Now we have our data ready, we can start implementing our transformer module. The first step of transformers is that we need
to have an embedding for our sequences. Let’s say our embedding dimension will be 4. So each numeric token will be
mapped to 4 numbers. We can use nn.Embedding for this:
class Transformer(nn.Module):
def __init__(self, source_vocab_len, target_vocab_len, embed_dim):
super.__init__()
self.encoder_embedding = nn.Embedding(source_vocab_len, embed_dim)
self.decoder_embedding = nn.Embedding(target_vocab_len, embed_dim)
nn.Embedding is similar to a lookup table. In its first argument, you define the maximum size of this table.
We will give our vocab length for that argument as that’s the maximum number of different tokens we have.
In its second argument, it asks for the embedding dimension. We will use 4 for this as we talked.
Now our embeddings will take an integer and return 4 floats. For example, if we have Good Morning as our sequence and
if its numeric value is [2, 7], then our encoder_embedding will convert it to something like
[ [0.3, 0.4, 0.25, 0.96], [1.1, 0.15, 0.39, 0.25] ].
We can visualize how these embeddings work with this figure:
Now our attention block is ready to be implemented. Let’s start with the encoder.
The encoder will take an embedded sequence. In our case, it will take the English sequence that we want to translate.
If the sequence is Good morning, we want to first find the query, key, and value for each token’s embeddings.
So we will find 2 queries, 2 keys, and 2 values. One for Good, one for Morning.
An important thing to note is that the query, key, and value dimensions will be the same as the embedding dims. Since our embedding size is 4, we will those query, key, and value dimensions will be 4.
Let’s create a new module for this, called Attention:
class Attention(nn.Module):
def __init__(self, embed_dim):
super().__init__()
self.W_q = nn.Linear(embed_dim, embed_dim)
self.W_k = nn.Linear(embed_dim, embed_dim)
self.W_v = nn.Linear(embed_dim, embed_dim)

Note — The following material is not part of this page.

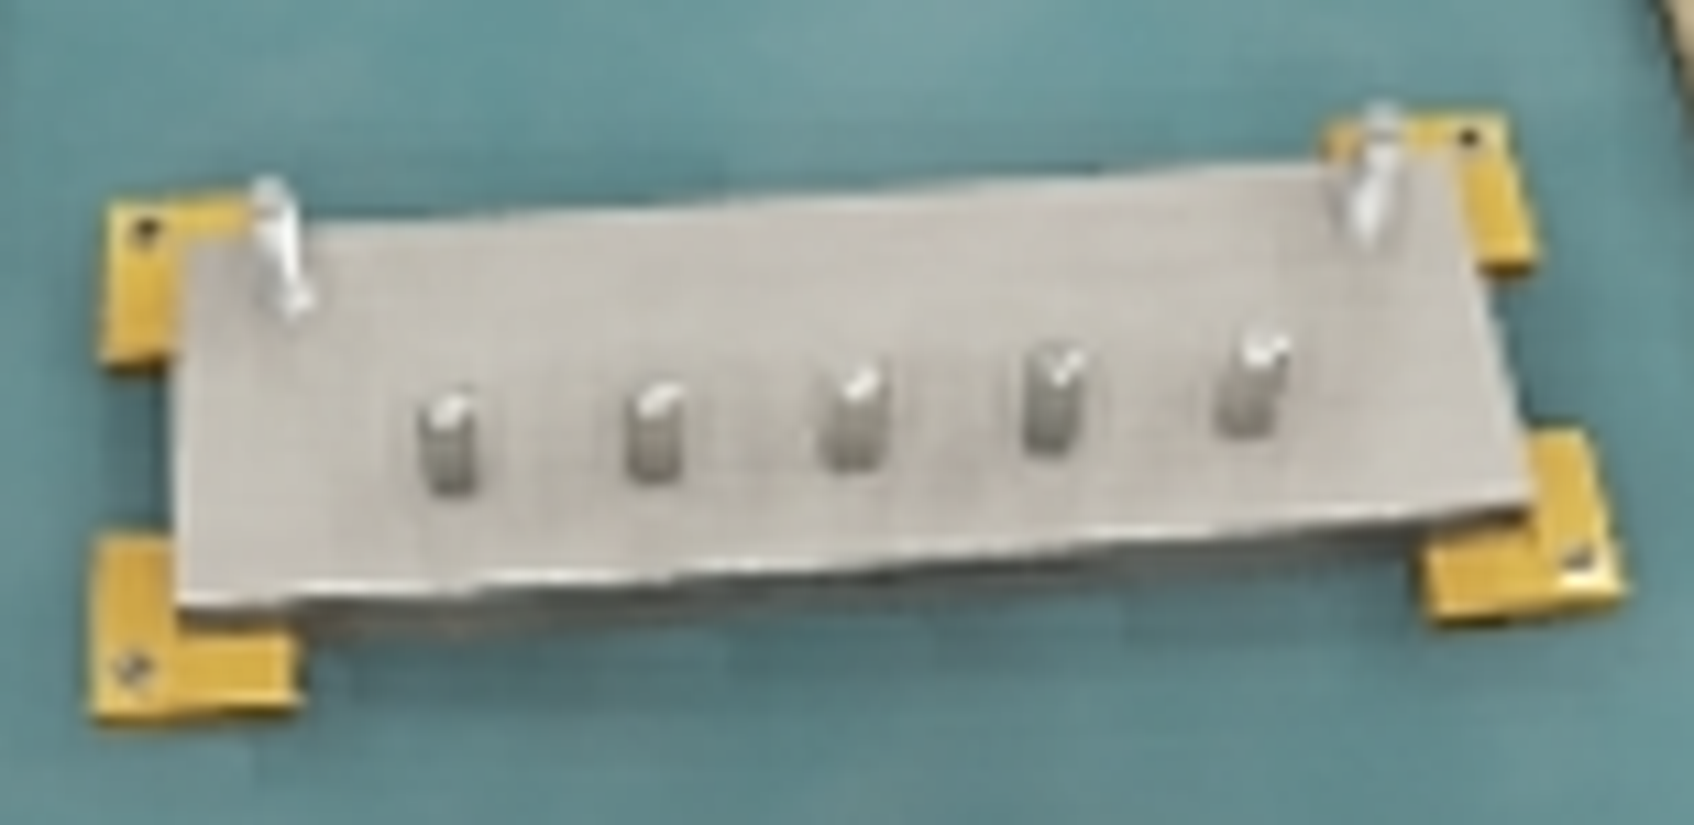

def forward(self, x, y, z):
# x, y and z will be all same for encoder attention,
# and each will be sequence of embeddings
Q = self.W_q(x)
K = self.W_k(y)
V = self.W_v(z)
This module will find the query, key, and value of each given token embedding. We will use the same Attention block
for encoding all English words. This means that weights that will be multiplied by embeddings will be the same for both
Good and morning.
Next, we will calculate the similarity between each token embedding by multiplying the query of each embedding to every other embedding’s key. This requires n^2 operations because we will calculate this for each token to every token.
We could calculate this similarity with a nested for loop, but we can achieve the same result with just Q @ K.T, and
it’s faster and easier to read.
class Attention(nn.Module):
def __init__(self, embed_dim):
super().__init__()
self.W_q = nn.Linear(embed_dim, embed_dim)
self.W_k = nn.Linear(embed_dim, embed_dim)
self.W_v = nn.Linear(embed_dim, embed_dim)
def forward(self, x, y, z):
Q = self.W_q(x)
K = self.W_k(y)
V = self.W_v(z)
similarity = Q @ K.T
Now we have found the similarity, we will pass it through the softmax function to find how much similarity will affect
the value of each token. We can do this by directly multiplying the softmax result with the value matrix.
class Attention(nn.Module):
def __init__(self, embed_dim):
super().__init__()
self.W_q = nn.Linear(embed_dim, embed_dim)
self.W_k = nn.Linear(embed_dim, embed_dim)
self.W_v = nn.Linear(embed_dim, embed_dim)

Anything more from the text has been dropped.